By my understanding since xstream does an async unsubscribe (under the hood) during flatten the new subscriber will be added before the old one is removed ensuring the sum$ never goes down to zero subscribers, thus causing it to never reset. RxJS does synchronous unsubscribe during switchMap thus in RxJS the sum$ would go from one down to zero subscribers temporarily before immediately adding the new subscriber and going from zero back to one subscriber (resetting it). The reset from zero subscribers would happen in either version of the code...
Nikhil Tilwalli
@ntilwalli
The unicast/multicast referential transparency issue is exposed when sum$ has subscribers other than lastSum$. No matter the lib, xstream or RxJS, in the sum$ example, the number of subscribers will never go down to zero so the stream will never get reset, whereas in the commented-out version a new stream reference (with zero existing subscribers) is created on every refresh$ emission...
André Staltz
@staltz
@ntilwalli did you test that in RxJS? I don't think RxJS would have this issue becaues xstream does sync-start, async-stop, so when switching to the same inner stream as the previous, in xstream no unsubscribe of the inner will happen
in RxJS, switchMap does sync-start, sync-stop, so it will unsubscribe
furthermore, there's no multicasting and refcounting in RxJS's sum$ in that example, unless you explicitly choose it
Nikhil Tilwalli
@ntilwalli
I thought that's what I said. In RxJS the subscriber count will go down to zero so the stream will reset, in xstream the subscriber count will not go down to zero, so the stream will not reset
The variance comes from whether the stream resets or not...
In RxJS it will reset regardless of whether a stream reference is reused or not. In xstream reusing the reference causes the stream to not reset...
Nikhil Tilwalli
@ntilwalli
You reminded me of the referential transparency issue which I'd forgotten about. :) I was just pointing out that if you add an additional subscriber, the example (which right now only exposes the issue in xstream) would also demonstrate the issue in RxJS
André Staltz
@staltz
Nikhil, you mean with multicasting in RxJS, right? Just want to clarify that "subscriber count" only exists with subjects and with refCounting
Nikhil Tilwalli
@ntilwalli
Yes, that's what I meant. Agreed :thumbsup:
Steve Lee
@SteveALee
can see in node_modules, node_modules\cycle-restart\node_modules and node_modules\cyclejs-test-helpers\node_modules
is tree shaking enabled and working now?
oops, wrong convo!
Вячеслав Истомин
@shofel

It looks like xs.of() is the same as 'xs.empty()'.
I was expecting xs.of() equals to xs.of(null) or somewhat. Now I see the actual behaviour does make sense, but at first it's not as obvious.

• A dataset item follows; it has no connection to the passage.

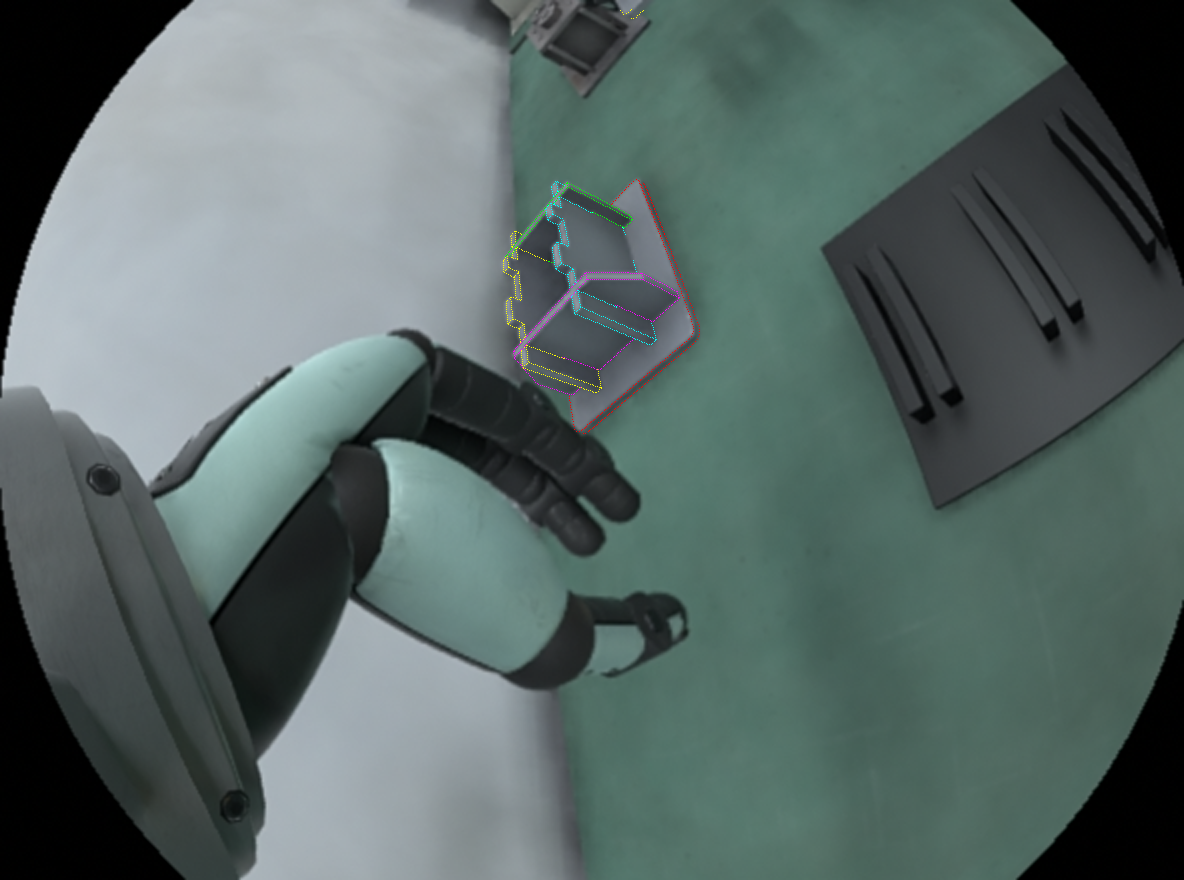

Maybe we should mention this in the description of xs.of? I mean, equivalence of xs.of() without args and xs.empty().

André Staltz
@staltz
Hi @shofel, I think xs.of() should be the same as xs.of(undefined), so it's not the same as xs.empty()
Вячеслав Истомин
@shofel

@staltz, my intuition was the same as you wrote.

As for now, xs.of() and xs.of(undefined) behave differently.

xs.of() completes immediately, not emmiting anything. (|)

But xs.of(undefined) emits undefined and completes immediately. (undefined|)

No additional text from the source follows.